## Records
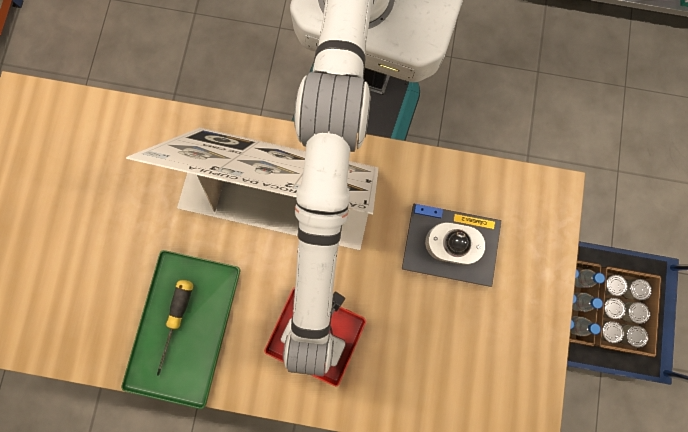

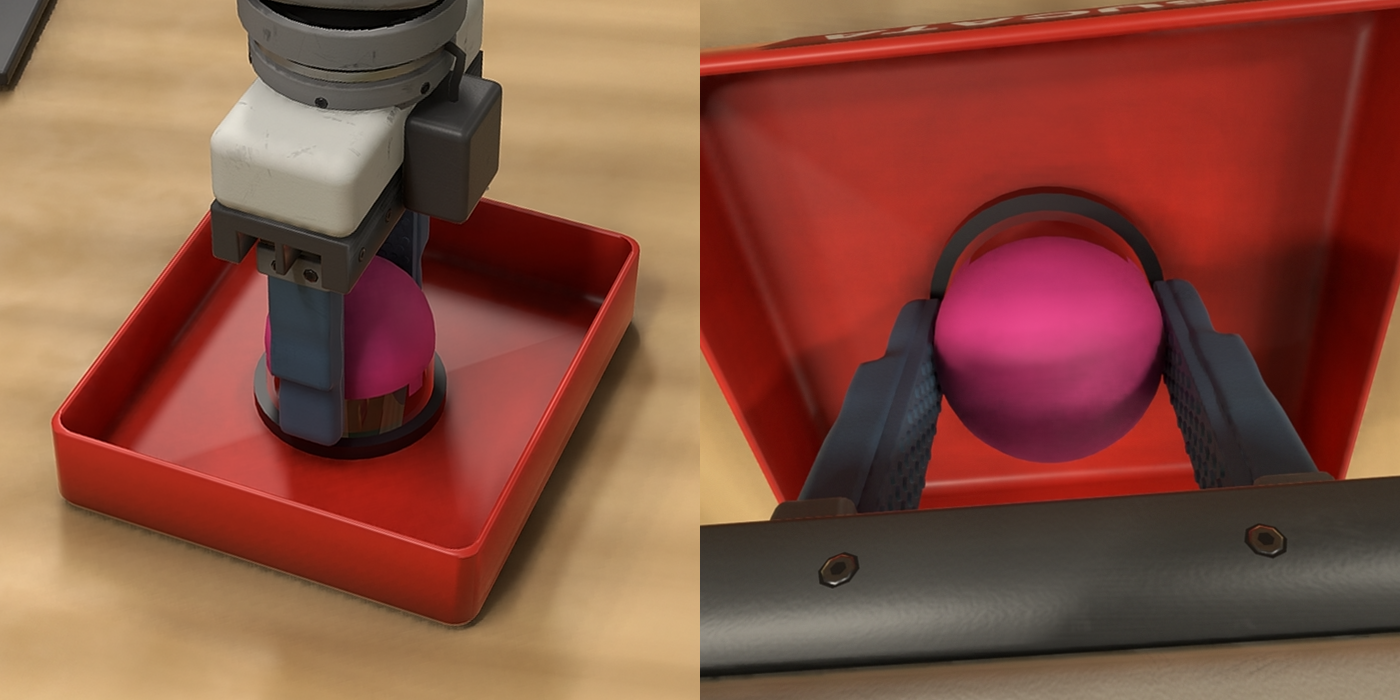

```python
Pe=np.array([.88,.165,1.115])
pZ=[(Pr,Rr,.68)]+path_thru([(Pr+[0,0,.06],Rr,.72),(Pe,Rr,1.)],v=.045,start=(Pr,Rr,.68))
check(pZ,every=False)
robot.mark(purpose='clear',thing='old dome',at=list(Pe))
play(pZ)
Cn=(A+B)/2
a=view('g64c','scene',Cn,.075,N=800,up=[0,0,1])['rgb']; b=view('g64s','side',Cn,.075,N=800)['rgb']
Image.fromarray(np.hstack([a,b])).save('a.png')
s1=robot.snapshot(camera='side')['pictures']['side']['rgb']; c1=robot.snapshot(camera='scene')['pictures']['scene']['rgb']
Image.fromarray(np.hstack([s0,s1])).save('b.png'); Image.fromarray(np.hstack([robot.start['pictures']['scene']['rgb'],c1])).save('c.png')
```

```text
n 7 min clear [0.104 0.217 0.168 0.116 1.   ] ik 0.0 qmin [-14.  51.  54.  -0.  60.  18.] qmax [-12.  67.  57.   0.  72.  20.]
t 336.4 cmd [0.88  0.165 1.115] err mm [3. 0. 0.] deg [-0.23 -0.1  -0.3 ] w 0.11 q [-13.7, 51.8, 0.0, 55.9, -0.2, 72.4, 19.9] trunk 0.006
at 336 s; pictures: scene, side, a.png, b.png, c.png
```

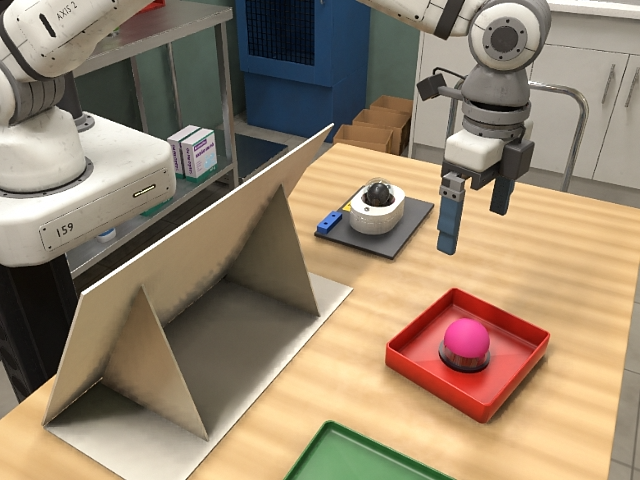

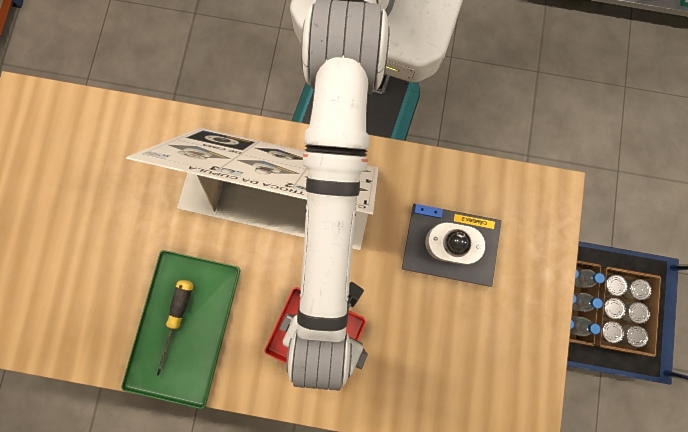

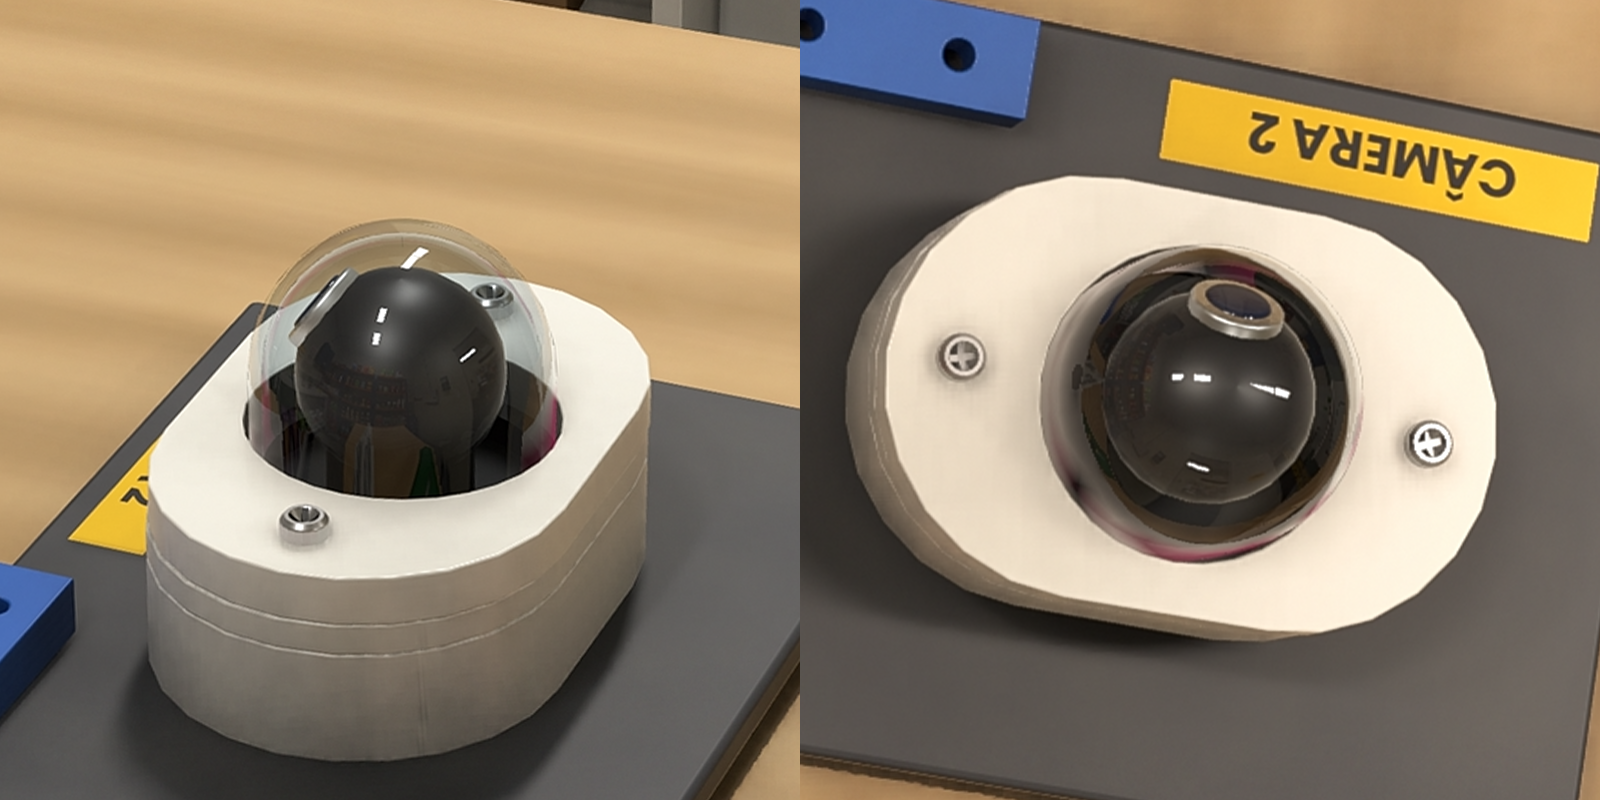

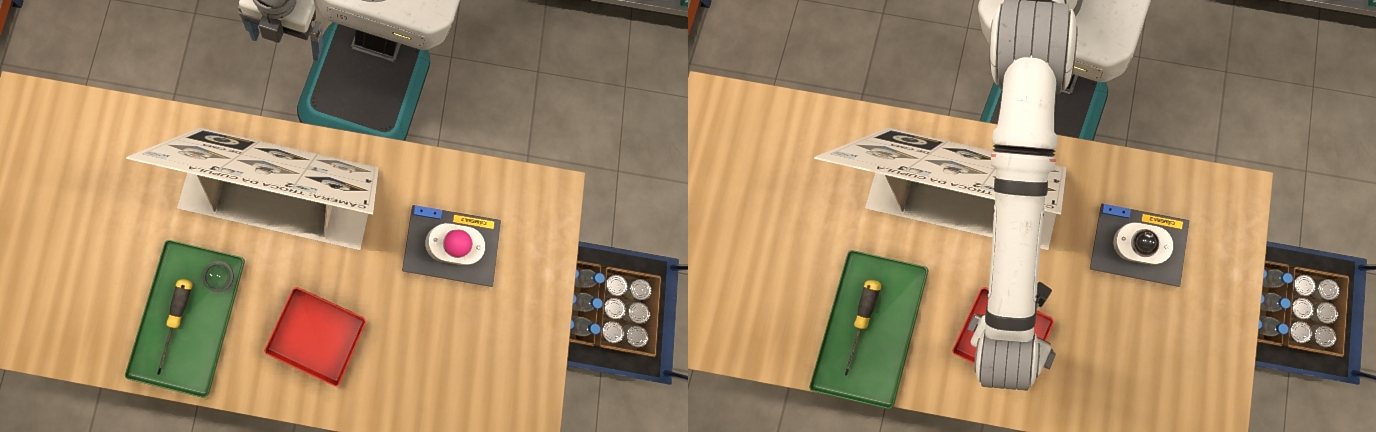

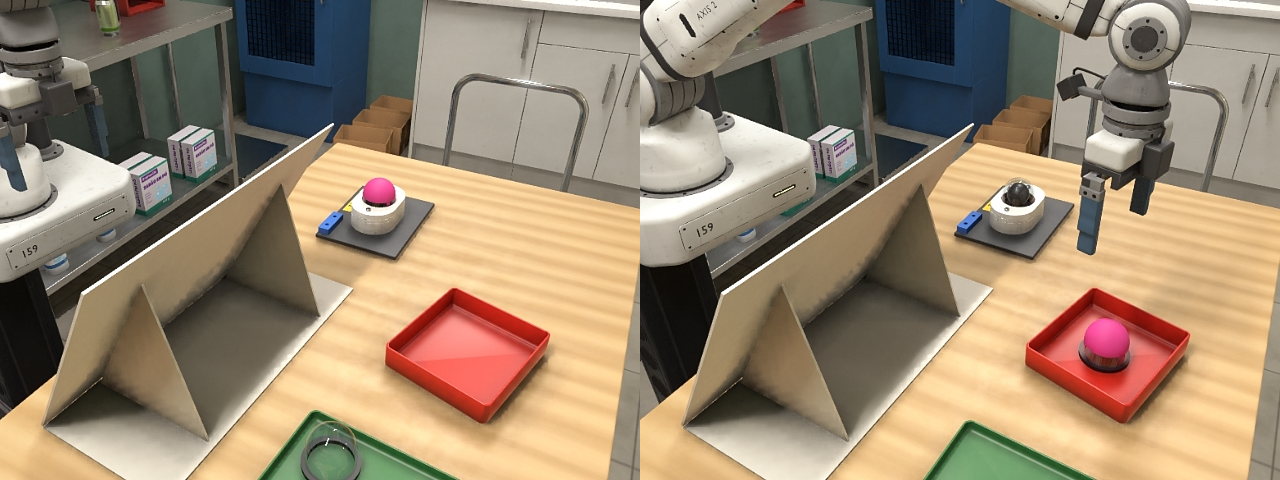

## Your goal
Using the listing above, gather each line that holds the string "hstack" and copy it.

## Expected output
Image.fromarray(np.hstack([a,b])).save('a.png')
Image.fromarray(np.hstack([s0,s1])).save('b.png'); Image.fromarray(np.hstack([robot.start['pictures']['scene']['rgb'],c1])).save('c.png')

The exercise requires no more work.